В санатории существовала семилетняя школа. Руководила ею Дора Марковна. Кроме ее дочери, преподававшей английский язык, невестки, дававшей нам некоторые знания по истории, и внучки, считавшейся пионервожатой, там были замечательная преподаватель по русскому языку и литературе Зинаида Александровна, математик Ольга Николаевна, страшно переживавшая за наше не совсем почтительное внимание к ее предмету. Были еще двое учителей для младших классов, которые вели малышей с первого по четвертый класс.
Опытные учителя легко распознали, что за шестой класс я не тяну и мягко предложили мне повторить пятый. Я потерял еще один год по сравнению со сверстниками. Это меня страшно угнетало, будто признали неполноценным, но скоро я втянулся в учебу, и при помощи хороших учителей почувствовал вкус к наукам. И это мне компенсировало в дальнейших занятиях. То, что в сельской школе мне казалось ненужной зубрежкой, здесь открывалось с какой-то увлекательной стороны.

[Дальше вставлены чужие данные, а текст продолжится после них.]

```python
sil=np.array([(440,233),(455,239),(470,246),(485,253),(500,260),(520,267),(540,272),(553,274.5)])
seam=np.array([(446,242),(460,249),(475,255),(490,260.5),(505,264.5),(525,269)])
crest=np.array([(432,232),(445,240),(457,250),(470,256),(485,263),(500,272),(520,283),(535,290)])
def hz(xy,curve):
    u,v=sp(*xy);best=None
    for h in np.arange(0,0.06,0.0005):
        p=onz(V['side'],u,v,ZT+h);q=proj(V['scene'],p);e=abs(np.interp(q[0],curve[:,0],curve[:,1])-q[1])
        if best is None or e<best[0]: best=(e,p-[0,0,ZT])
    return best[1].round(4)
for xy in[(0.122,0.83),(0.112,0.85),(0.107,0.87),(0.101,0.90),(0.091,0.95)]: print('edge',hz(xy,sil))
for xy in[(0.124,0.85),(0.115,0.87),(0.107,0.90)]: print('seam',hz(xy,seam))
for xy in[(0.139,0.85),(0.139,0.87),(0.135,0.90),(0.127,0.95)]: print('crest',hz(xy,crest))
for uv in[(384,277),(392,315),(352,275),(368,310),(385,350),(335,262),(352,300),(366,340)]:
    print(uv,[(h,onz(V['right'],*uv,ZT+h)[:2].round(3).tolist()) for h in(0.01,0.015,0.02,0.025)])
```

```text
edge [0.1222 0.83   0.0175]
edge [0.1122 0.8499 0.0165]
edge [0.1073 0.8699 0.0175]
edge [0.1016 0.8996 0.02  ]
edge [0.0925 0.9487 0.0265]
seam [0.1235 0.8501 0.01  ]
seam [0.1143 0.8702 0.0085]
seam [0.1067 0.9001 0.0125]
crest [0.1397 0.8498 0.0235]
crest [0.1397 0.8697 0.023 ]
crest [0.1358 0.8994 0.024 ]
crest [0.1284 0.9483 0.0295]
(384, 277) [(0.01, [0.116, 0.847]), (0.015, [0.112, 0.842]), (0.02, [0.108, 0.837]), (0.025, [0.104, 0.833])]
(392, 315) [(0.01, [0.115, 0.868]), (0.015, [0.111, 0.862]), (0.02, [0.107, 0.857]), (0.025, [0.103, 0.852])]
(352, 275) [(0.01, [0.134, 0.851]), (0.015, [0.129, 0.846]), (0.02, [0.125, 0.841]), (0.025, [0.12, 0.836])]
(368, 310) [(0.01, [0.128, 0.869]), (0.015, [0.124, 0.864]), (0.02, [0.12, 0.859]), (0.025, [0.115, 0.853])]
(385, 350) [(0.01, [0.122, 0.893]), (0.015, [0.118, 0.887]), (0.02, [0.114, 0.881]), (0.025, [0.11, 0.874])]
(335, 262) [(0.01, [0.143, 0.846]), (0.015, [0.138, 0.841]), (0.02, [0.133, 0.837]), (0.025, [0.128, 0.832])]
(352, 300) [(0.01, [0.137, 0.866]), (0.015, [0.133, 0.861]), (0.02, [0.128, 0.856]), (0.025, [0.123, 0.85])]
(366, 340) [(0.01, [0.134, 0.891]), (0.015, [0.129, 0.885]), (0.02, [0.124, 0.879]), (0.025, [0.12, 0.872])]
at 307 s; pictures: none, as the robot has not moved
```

Случилось так, что сразу семеро нас закончили семилетку, но лечение еще не было закончено. И Дора Мрковна прикрепила нас к одной из ближайших заочно-вечерних школ рабочей молодежи. Оттуда приходили к нам учителя, с любопытством знакомились с лежачими учениками, беспомощными физически, но полными желания учиться. Восьмой класс я закончил заочно. Для меня это был самый увлекательный год. Я почувствовал вкус к учебе, к познанию, ощутил свою способность самостоятельно постигать науку, чего никогда не испытывал ранее. Я поверил в свои силы и испытывал большое удовольствие от самостоятельной учебы. И когда выписался из больницы, вернулся в свою школу в поселке, то мог убедиться, что мои самостоятельные занятия были плодотворнее уроков, подававшихся в девятом классе. Я потерял годы, но обрел уверенность. И за это благодарен санаторию.
Не только за это.
Культура Ленинграда
Я прикоснулся к культуре Ленинграда.
Только моя скромность и прирожденное любопытство не дали мне замкнуться от некоторых насмешек городских ребят, не позволили мне отгораживаться от всего, что я видел и слышал, а пытаться влиться в новую атмосферу.